The sex trade is a turnoff for quite a few — then they can take another route completely and go to all the PG sims with very different kinds of clubs and groups with libraries, book clubs, poetry reading, gallery walks, etc. People make and sell original art, ebooks, “happenings” of various kinds, sometimes “mixed reality” with RL events. There’s a record company with an inworld record label of those musicians who got their start playing live in coffee houses and clubs within SL, and also those who are RL musicians now using SL to have concerts.
In other words, bring people together on a grid and give them tools and incentives and creative possibilities and they do the normal things people do anywhere in any town or village or city.

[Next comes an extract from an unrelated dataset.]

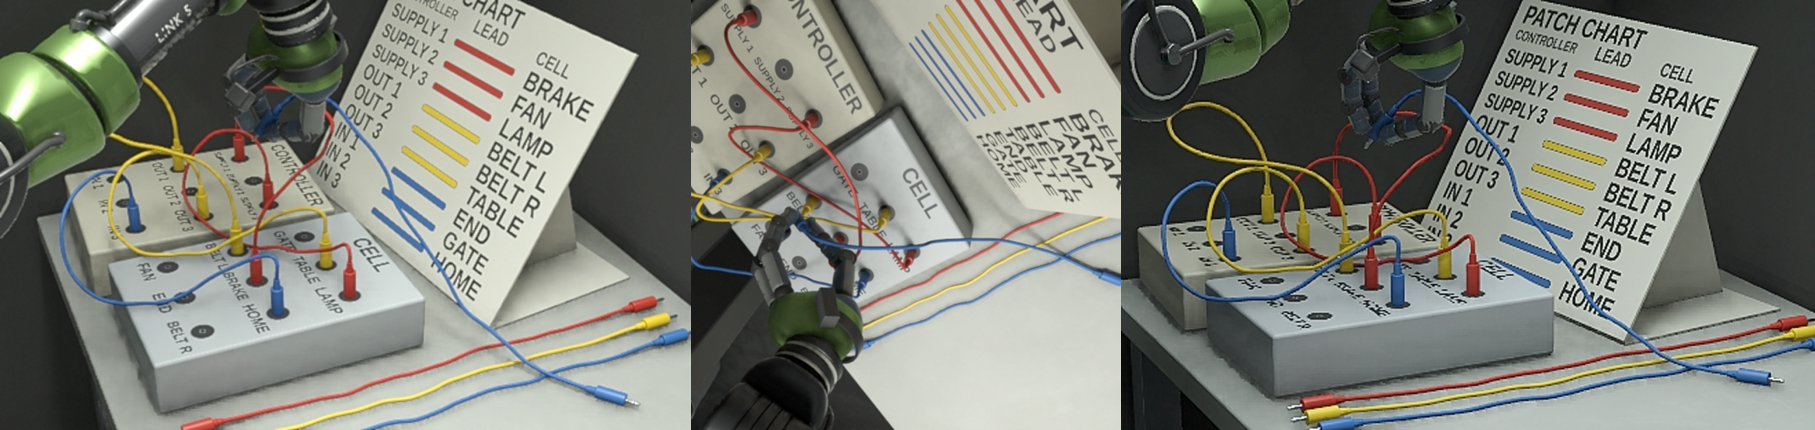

I don’t understand why there is this constant, constant harping about “Anshe as outlier.” I’ve said nothing of the kind nor is any of my argumentation leading to such a supposition. Just because i’ve described one very determined amateur who professionalized to the point of making that kind of income doesn’t mean I’ve somehow endorsed the outlier theory, this doesn’t follow logically at all. In fact, any of us doing business in SL are determined amateurs professionalizing at least within the context of becoming knowledgeable about virtual world markets and customers. There are hundreds of people who aren’t necessarily professional artists or designers but who mastered the PSP and other tools they needed to become successful in this world. I’m puzzled why this is so hard to accept. All you have to do is go to http://www.secondlife.com and browse through the classifieds ads right on the website:
http://secondlife.com/community/classifieds.php
People pay $50 US or even $100 USD to buy the top slots on this list — or pay merely pennies to be at least in it near the bottom. You can see from this kind of expenditure that people can justify such a cost because they make the sales to cover it. I just know personally from my tenants in various stores and malls that it’s common to make $10,000 or $25,000 per day, which is about $40 or $90 a day — for a content creator. Of course, there are the hours they labour to make the items, but then after they put it in a vendor to sell, there is no more cost unless they pay rent or tier — and they remove much of that cost posting on third-party shopping sites that take a small commission.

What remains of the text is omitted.